The exact date that Mount Tambora erupted is lost to obscurity since the populace of the area was mostly killed. Those who were far enough for safety yet near enough to note the event didn’t make a priority of recording the date. Best estimates of modern science make the date for 10 April 1815.
The eruption event blew 100 cubic kilometers of pyroclastic trachyandesite into the air, and ripped about 4,000 feet off the top of the caldera—leaving the once 13,000 foot hight peak at about 9,000 feet. The explosion threw enough debris into the air that a mild volcanic winter resulted; it caused crop-killing frosts in North America in June, and dubbed 1816 to be The Year Without a Summer.

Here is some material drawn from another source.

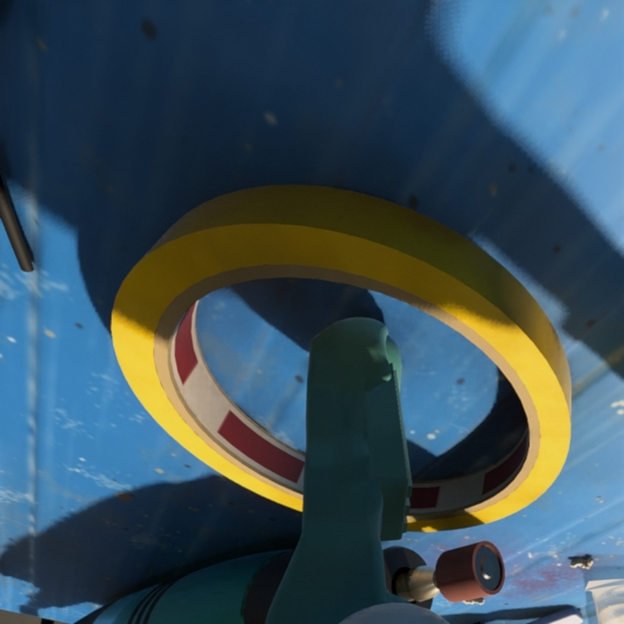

In North America, June generally brought average temperatures of about 68-77° Fahrenheit; in June of 1816 there were major snowstorms in Pennsylvania, crops were killed by frost, and rivers remained iced over. Food was scarce, and most items that were harvested were triple the price they had been the year previous. It’s impossible to know how many died from the resulting famine.
At the time, there was no known cause for the freakish weather, though Benjamin Franklin and his experiments with lightning were sometimes blamed for altering nature. Some think that the cold spurred expansion into the American midwest.
But one positive effect of the explosion: all the ash in the upper atmosphere makes for some colorful sunsets.